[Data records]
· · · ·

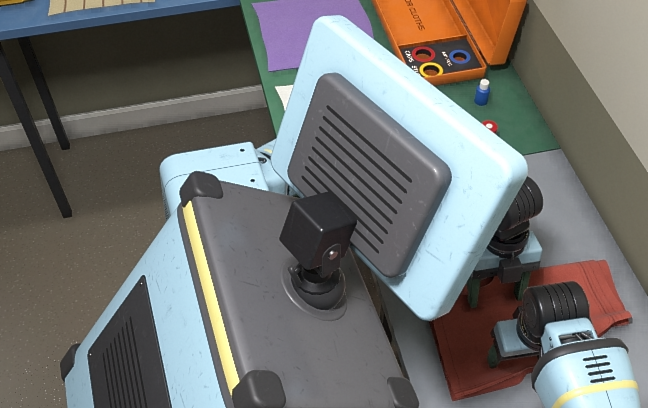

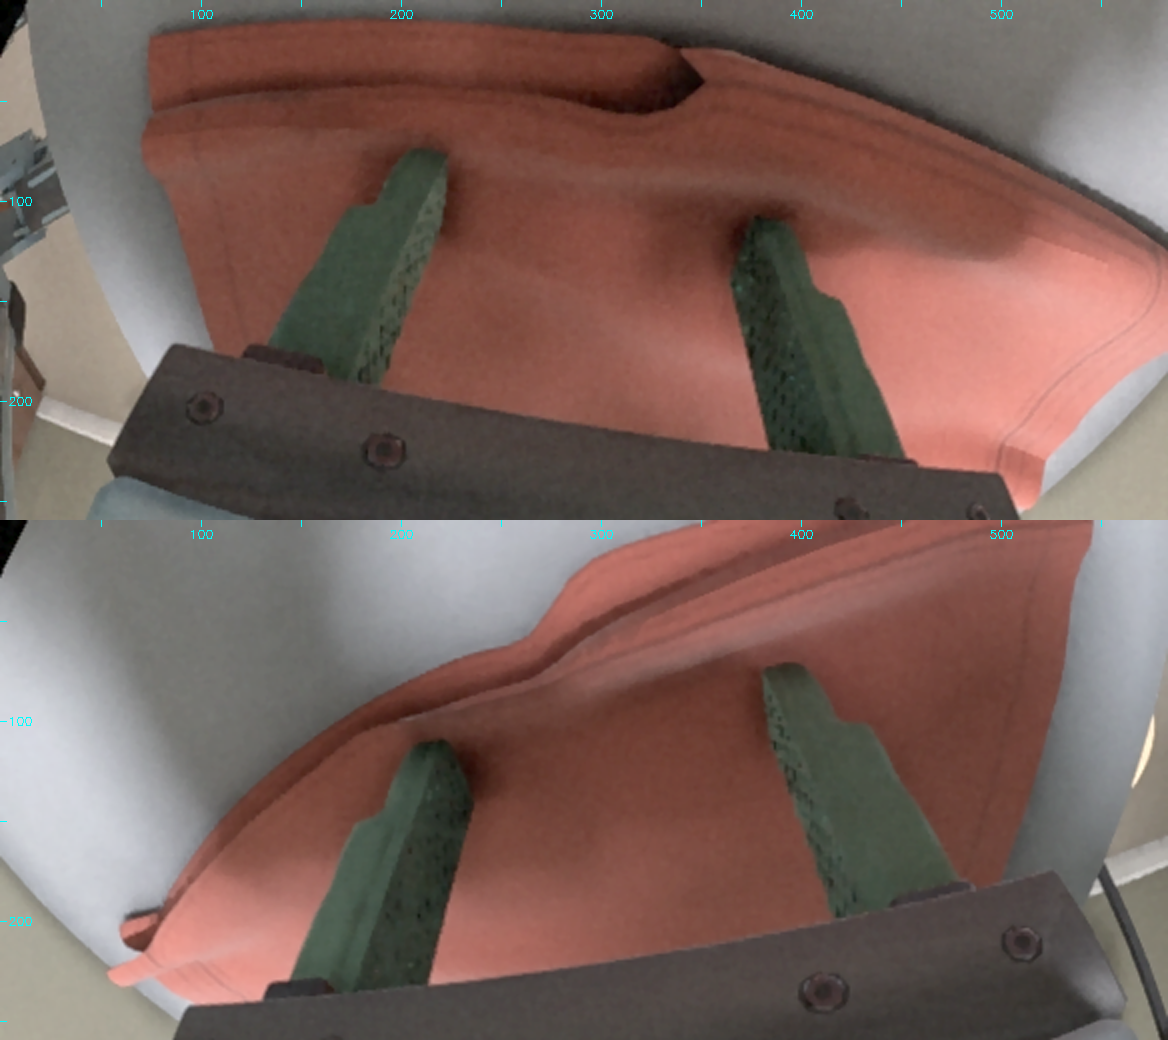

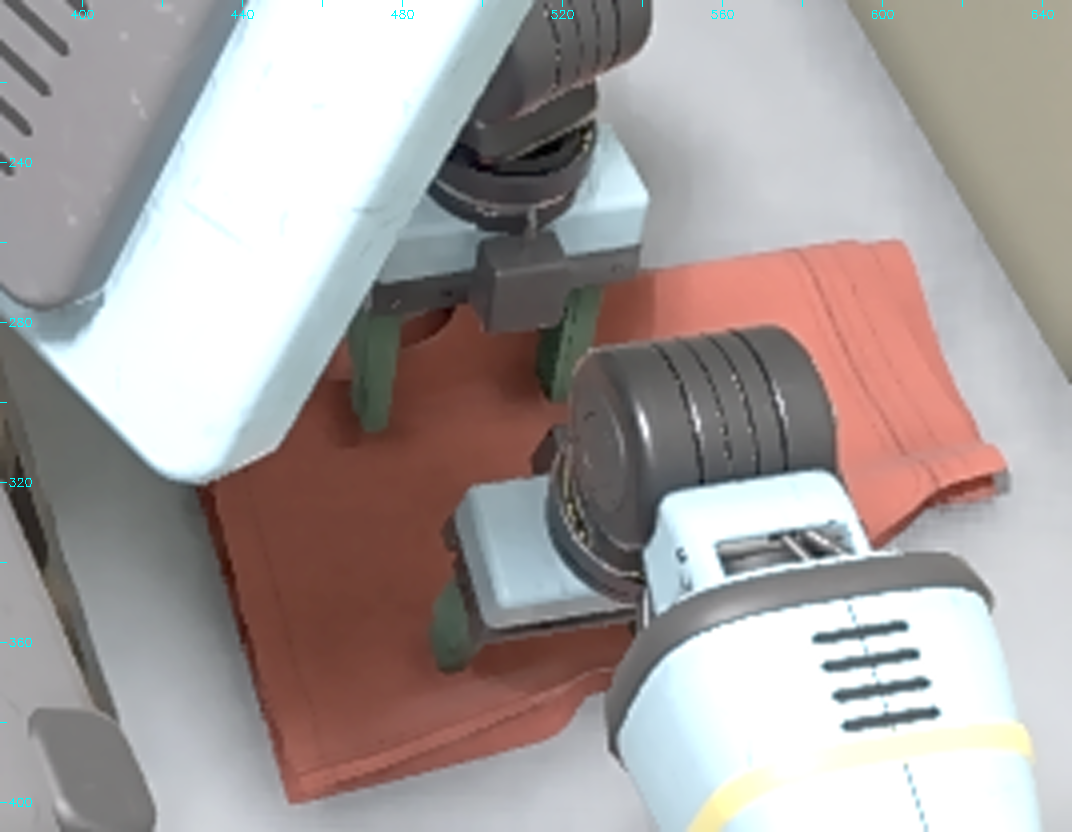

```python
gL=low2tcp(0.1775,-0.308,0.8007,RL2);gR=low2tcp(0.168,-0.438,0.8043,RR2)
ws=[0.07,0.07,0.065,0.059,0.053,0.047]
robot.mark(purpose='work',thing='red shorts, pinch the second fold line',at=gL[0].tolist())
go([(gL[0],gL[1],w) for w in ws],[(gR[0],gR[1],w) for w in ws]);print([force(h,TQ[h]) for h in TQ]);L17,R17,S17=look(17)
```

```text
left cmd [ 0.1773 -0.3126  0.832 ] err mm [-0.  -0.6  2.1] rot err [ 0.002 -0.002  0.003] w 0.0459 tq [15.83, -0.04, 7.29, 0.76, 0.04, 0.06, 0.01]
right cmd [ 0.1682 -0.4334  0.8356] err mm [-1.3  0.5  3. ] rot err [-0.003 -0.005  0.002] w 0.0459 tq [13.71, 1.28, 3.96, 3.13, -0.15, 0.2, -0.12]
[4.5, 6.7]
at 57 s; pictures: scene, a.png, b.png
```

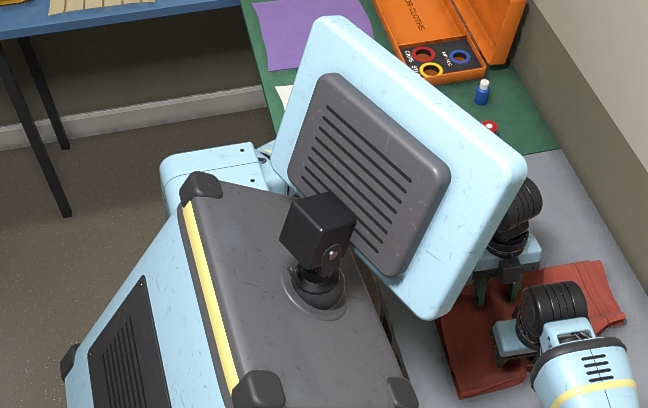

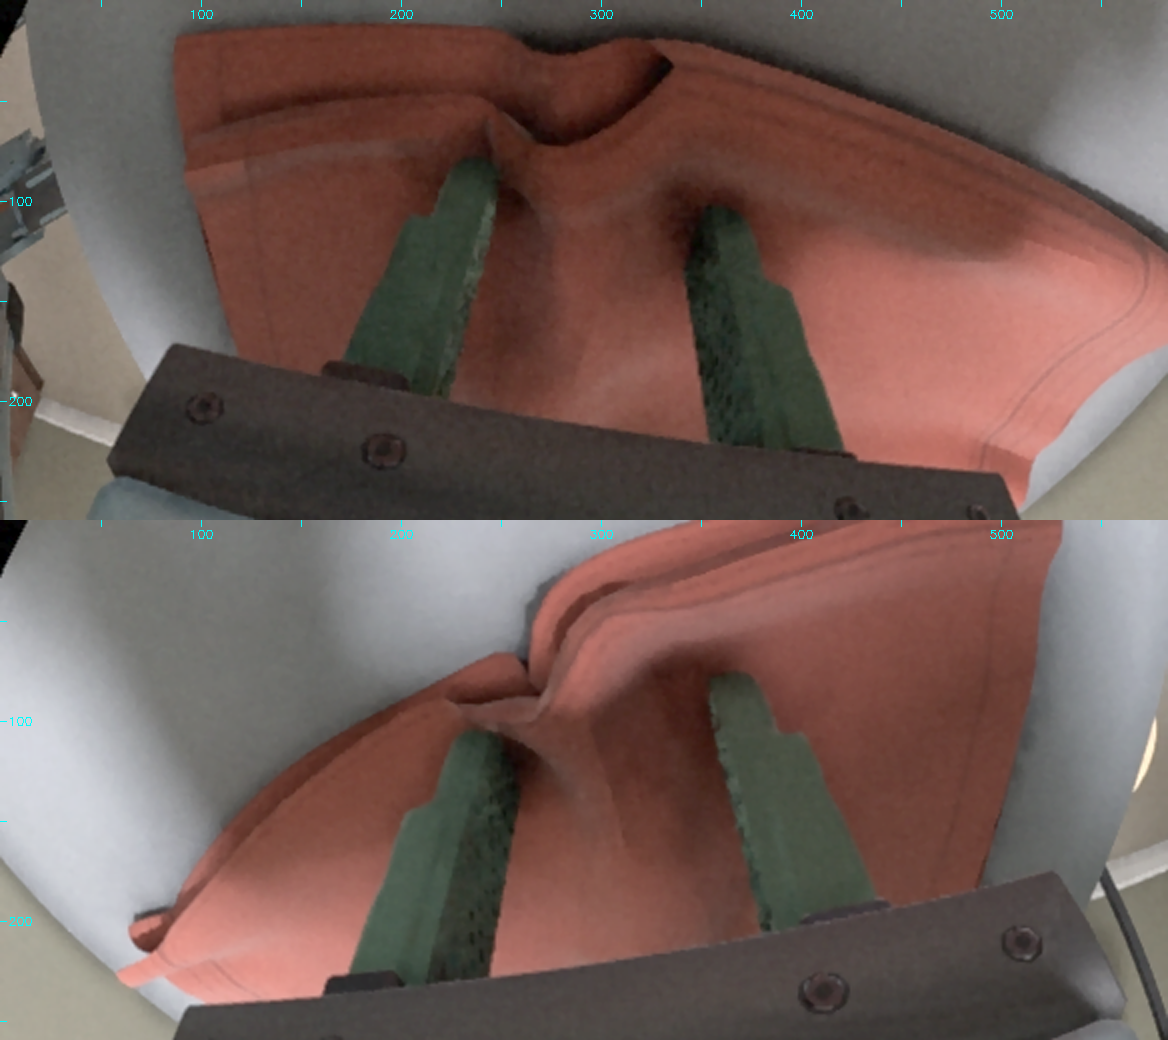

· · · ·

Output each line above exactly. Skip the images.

```python
gL=low2tcp(0.1775,-0.308,0.8007,RL2);gR=low2tcp(0.168,-0.438,0.8043,RR2)
ws=[0.07,0.07,0.065,0.059,0.053,0.047]
robot.mark(purpose='work',thing='red shorts, pinch the second fold line',at=gL[0].tolist())
go([(gL[0],gL[1],w) for w in ws],[(gR[0],gR[1],w) for w in ws]);print([force(h,TQ[h]) for h in TQ]);L17,R17,S17=look(17)
```

```text
left cmd [ 0.1773 -0.3126  0.832 ] err mm [-0.  -0.6  2.1] rot err [ 0.002 -0.002  0.003] w 0.0459 tq [15.83, -0.04, 7.29, 0.76, 0.04, 0.06, 0.01]
right cmd [ 0.1682 -0.4334  0.8356] err mm [-1.3  0.5  3. ] rot err [-0.003 -0.005  0.002] w 0.0459 tq [13.71, 1.28, 3.96, 3.13, -0.15, 0.2, -0.12]
[4.5, 6.7]
at 57 s; pictures: scene, a.png, b.png
```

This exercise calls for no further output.